Selmer Bandido will nicht in Finnland aussagen

Drogenhandel auch im Ausland

Derzeit muss sich ein Selmer Bandido vor dem Landgericht Münster verantworten. Zusätzlich sollte der 46-Jährige vor einem Gericht in Finnland gegen acht weitere Mitglieder der Rockergruppe aussagen - soweit erstreckte sich der mutmaßliche Drogenhandel. Diesen Plänen hat der Selmer jedoch eine Absage erteilt.

MÜNSTER/SELM

12.02.2016, 18:07 Uhr / Lesedauer: 2 min
Selmer Bandido will nicht in Finnland aussagen

Mitglieder des Motorradclubs "Bandidos", hier auf einem Archivbild in Bottrop.

Die Anfrage eines finnischen Gerichts hat am Dienstag die Beteiligten des Bandidos-Prozess am Landgericht Münster beschäftigt. In der Anfrage ging es darum, ob der 46-jährige Bandido aus Selm und zwei weitere Mitangeklagte im Prozess gegen acht finnische Bandidos in Tampere aussagen würden. Der Selmer war der Amphetamin-Experte der Rockerbande und hatte mit seinen Kollegen einen schwunghaften Amphetaminöl-Handel nach Tampere auf die Beine gestellt.

Prozess in Tampere parallel zu Münster

Am 12. Mai 2015 hatte die Polizei nicht nur die Wohnung und das Drogenlabor des Selmers, sondern 38 weitere Objekte in Deutschland, Holland und Finnland durchsucht. Bei dieser Gelegenheit wurden auch acht finnische Bandidos festgenommen.

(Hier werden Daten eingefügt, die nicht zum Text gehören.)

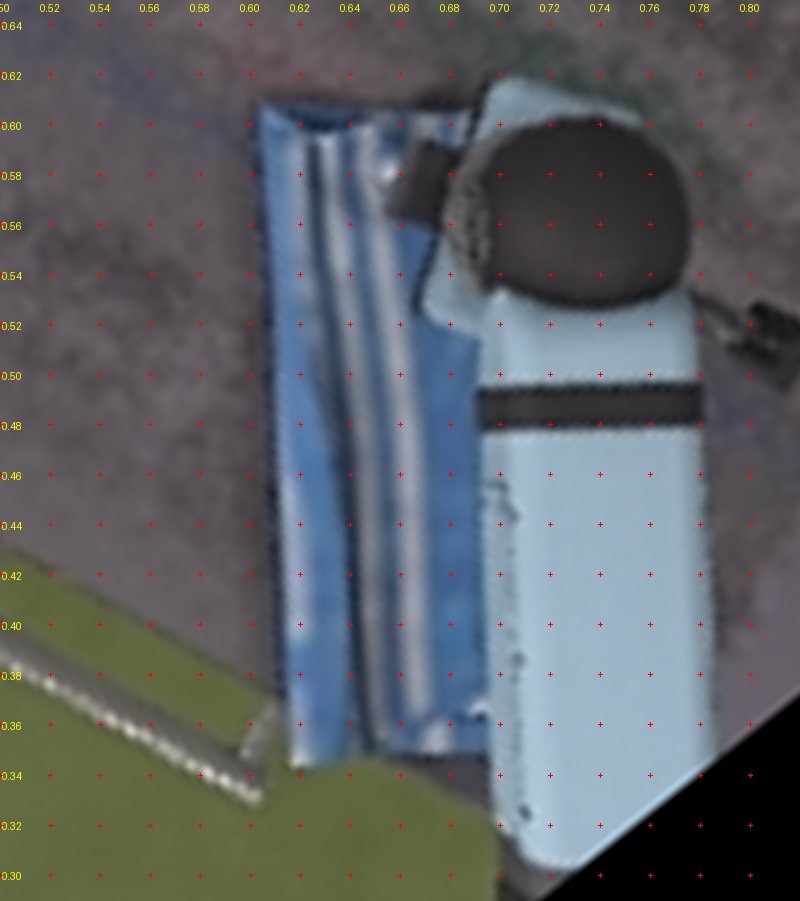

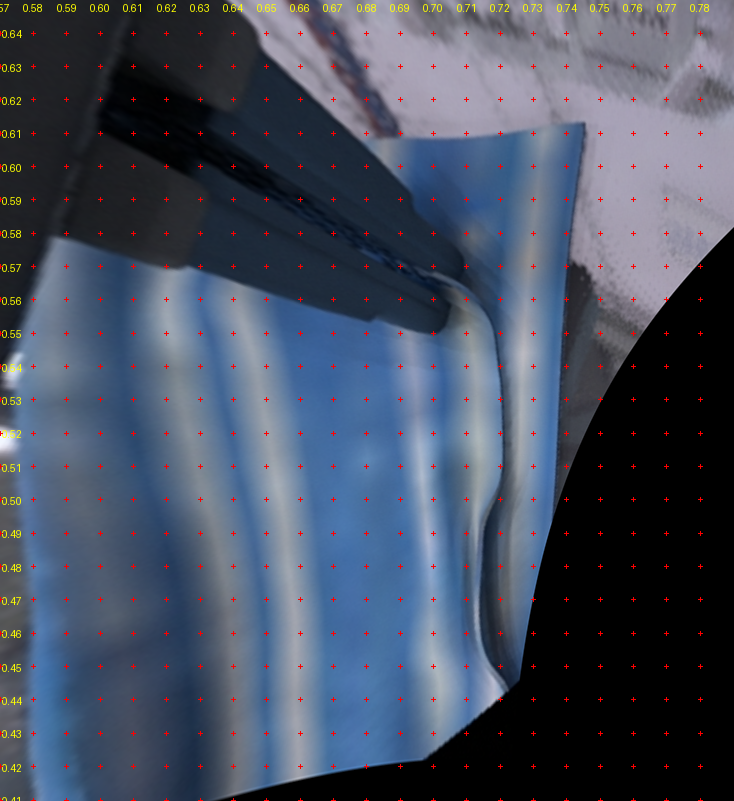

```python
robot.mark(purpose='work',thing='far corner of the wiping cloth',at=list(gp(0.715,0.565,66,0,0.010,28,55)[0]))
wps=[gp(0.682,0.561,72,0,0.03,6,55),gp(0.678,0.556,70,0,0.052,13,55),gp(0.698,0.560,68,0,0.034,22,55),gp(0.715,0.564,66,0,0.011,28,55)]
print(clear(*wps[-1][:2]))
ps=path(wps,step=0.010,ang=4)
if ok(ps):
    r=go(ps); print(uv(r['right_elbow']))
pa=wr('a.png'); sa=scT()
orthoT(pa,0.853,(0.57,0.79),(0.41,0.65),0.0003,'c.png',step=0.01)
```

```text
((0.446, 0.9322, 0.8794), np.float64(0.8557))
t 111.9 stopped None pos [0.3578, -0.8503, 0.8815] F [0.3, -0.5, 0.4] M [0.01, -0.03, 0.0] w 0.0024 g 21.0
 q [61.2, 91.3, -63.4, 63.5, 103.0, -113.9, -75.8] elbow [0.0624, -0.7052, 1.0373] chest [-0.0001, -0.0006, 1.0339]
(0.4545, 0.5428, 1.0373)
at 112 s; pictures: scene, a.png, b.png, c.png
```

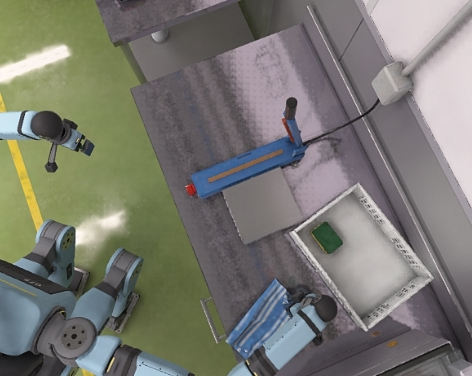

Gegen sie läuft derzeit ein Prozess in Tampere parallel zu dem Verfahren in Münster. Mittlerweile haben der Selmer und seine Mitangeklagten erklärt, dass sie in Finnland nicht als Zeugen auftreten werden. Auch eine Aussage per Video-Schaltung ins finnische Gericht lehnen sie ab.

Cannabis-Plantagen in Rheine

Im Mittelpunkt des Prozesses standen am Donnerstag die holländischen Marihuana-Gärtner der Rockergruppe. Die drei Männer hatten Cannabis-Plantagen in einem Bungalow in Rheine und einem Bandidos-Clubhaus in Hörstel betreut. Sie wollten die Aussage umfassend verweigern. Da spielten der Staatsanwalt und die Strafkammer aber nicht mit.

Mehrjährige Haftstrafen

Denn die Männer waren bereits im November 2015 vom Landgericht zu mehrjährigen Haftstrafen rechtskräftig verurteilt worden und mussten zumindest zu diesem Bereich der Anklage Angaben machen. Erst als der Vorsitzende Dr. Jochen Dyhr ihnen mit Erzwingungshaft drohte, lenkten sie und ihre Anwälte ein. Im Wesentlichen bestätigten sie, die Drogen im Auftrag eines der Hauptangeklagten im laufenden Prozess angebaut zu haben. Dabei handelt es sich um einen 35-jährigen Niederländer, der der Organisator der Plantagen war.

Abgehörtes Telefongespräch

Der Chef war aber nicht er, sondern vermutlich ein weiterer holländischer Angeklagter. Dies legt ein abgehörtes Telefongespräch nahe, das in deutscher Übersetzung verlesen wurde. Über die bereits bekannten Fakten hinaus gaben die beiden ersten Zeugen am Donnerstag allerdings kaum Erhellendes von sich. Und so beantragte der Staatsanwalt, „das Intermezzo abzukürzen“ und den dritten Cannabis-Gärtner gar nicht mehr als Zeugen zu hören. Dem gab das Gericht statt.

Die Verhandlung in Münster wird am kommenden Dienstag fortgesetzt.